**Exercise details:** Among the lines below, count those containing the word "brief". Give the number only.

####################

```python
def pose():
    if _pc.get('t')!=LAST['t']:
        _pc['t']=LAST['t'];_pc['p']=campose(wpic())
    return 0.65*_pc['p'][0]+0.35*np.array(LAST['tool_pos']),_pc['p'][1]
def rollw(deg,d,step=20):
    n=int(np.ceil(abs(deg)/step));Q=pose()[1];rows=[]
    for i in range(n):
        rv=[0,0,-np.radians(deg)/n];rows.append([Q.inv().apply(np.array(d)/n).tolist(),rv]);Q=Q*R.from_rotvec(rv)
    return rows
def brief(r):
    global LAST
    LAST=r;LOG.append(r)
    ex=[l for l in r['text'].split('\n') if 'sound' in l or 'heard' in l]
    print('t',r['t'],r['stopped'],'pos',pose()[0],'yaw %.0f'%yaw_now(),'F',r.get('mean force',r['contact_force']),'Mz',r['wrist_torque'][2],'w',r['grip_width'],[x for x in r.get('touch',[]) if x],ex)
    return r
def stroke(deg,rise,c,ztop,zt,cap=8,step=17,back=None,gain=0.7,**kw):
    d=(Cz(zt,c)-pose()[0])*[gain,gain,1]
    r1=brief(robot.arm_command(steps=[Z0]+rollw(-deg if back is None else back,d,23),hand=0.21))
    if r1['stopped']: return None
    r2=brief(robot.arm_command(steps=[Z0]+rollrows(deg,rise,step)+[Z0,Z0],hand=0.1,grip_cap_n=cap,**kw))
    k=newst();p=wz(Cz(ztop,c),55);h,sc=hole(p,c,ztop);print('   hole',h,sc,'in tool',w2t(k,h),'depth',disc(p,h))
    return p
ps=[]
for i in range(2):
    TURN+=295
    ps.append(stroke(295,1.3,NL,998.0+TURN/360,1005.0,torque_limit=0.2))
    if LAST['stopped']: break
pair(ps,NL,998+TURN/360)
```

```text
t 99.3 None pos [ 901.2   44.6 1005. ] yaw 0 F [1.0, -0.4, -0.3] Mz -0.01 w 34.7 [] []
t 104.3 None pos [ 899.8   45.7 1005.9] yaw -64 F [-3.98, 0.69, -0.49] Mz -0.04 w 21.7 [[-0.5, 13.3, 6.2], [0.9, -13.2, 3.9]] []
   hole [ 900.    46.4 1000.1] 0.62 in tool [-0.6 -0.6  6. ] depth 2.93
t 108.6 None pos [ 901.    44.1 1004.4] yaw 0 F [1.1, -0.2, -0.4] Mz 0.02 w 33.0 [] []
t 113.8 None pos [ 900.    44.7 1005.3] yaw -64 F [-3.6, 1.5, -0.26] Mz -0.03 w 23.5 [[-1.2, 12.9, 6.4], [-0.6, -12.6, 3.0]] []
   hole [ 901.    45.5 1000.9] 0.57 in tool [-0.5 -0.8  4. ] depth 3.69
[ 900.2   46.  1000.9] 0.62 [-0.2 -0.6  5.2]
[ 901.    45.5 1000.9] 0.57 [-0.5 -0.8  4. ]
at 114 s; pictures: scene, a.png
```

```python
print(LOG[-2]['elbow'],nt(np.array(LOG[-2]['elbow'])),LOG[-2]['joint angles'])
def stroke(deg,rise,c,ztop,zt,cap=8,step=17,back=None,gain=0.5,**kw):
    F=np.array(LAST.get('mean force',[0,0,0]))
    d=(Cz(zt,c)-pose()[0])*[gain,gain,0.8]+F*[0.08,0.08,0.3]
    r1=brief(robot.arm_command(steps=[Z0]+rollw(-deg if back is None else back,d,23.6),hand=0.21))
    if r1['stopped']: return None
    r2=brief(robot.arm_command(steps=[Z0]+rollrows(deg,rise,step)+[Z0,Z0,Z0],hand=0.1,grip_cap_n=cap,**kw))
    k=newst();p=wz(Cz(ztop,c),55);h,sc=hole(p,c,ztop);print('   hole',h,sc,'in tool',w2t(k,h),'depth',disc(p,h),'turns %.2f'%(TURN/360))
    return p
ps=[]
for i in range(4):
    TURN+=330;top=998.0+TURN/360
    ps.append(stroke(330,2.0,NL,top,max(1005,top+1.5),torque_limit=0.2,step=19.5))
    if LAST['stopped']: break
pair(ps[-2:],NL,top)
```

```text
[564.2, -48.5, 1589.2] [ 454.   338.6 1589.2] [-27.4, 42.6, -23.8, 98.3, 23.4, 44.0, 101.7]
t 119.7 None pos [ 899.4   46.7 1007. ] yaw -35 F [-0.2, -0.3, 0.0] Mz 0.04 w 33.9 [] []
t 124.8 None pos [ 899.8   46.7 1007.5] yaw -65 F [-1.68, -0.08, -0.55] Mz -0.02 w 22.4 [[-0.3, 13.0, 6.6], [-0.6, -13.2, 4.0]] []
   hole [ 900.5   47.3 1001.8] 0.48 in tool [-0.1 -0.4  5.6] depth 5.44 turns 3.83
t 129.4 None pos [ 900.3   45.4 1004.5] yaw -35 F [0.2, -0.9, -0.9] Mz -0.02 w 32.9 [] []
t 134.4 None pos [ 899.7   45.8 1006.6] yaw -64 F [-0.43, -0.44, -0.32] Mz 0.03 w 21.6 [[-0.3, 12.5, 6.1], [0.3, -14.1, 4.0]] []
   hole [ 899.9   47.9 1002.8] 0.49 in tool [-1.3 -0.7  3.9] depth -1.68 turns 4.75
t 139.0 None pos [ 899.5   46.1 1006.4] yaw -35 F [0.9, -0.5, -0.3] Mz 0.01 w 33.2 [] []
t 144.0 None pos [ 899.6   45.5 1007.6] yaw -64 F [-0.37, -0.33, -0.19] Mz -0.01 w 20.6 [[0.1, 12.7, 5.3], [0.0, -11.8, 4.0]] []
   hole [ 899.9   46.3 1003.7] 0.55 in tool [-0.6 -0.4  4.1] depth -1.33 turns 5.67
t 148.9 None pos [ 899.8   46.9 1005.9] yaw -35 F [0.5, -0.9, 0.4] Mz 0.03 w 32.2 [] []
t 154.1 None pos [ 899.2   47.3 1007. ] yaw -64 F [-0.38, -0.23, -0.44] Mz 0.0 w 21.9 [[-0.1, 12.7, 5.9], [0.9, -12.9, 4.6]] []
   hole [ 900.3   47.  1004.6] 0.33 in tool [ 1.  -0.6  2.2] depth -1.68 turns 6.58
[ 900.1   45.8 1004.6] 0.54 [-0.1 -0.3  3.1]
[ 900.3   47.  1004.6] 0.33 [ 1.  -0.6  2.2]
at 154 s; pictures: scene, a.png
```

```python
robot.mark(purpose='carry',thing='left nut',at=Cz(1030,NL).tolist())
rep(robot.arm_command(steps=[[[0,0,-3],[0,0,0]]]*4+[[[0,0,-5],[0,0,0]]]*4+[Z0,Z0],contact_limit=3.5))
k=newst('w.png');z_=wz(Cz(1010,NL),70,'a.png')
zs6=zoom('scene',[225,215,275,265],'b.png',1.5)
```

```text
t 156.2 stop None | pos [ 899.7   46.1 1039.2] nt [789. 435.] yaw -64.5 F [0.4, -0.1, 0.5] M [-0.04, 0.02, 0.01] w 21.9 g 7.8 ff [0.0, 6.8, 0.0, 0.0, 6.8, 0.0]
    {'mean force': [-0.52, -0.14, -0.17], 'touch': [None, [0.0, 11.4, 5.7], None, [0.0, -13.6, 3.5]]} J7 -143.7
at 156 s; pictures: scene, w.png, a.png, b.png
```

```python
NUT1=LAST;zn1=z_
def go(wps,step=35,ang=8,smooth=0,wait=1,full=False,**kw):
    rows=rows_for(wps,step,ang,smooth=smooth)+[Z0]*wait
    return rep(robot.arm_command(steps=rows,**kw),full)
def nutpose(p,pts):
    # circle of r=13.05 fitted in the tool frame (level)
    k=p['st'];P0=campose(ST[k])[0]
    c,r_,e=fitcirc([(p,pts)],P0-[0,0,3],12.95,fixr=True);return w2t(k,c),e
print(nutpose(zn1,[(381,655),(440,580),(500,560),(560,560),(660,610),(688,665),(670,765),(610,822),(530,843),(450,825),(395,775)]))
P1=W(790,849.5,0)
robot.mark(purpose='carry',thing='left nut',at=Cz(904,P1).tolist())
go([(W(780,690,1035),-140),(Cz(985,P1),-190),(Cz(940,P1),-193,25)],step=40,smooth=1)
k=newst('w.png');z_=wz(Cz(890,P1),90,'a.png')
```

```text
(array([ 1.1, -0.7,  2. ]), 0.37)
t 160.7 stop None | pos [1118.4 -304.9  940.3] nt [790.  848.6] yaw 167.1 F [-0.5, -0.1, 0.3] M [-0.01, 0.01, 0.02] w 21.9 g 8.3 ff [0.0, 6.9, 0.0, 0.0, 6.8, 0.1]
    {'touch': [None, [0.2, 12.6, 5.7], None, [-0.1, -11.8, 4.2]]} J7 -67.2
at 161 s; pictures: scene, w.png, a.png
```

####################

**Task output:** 5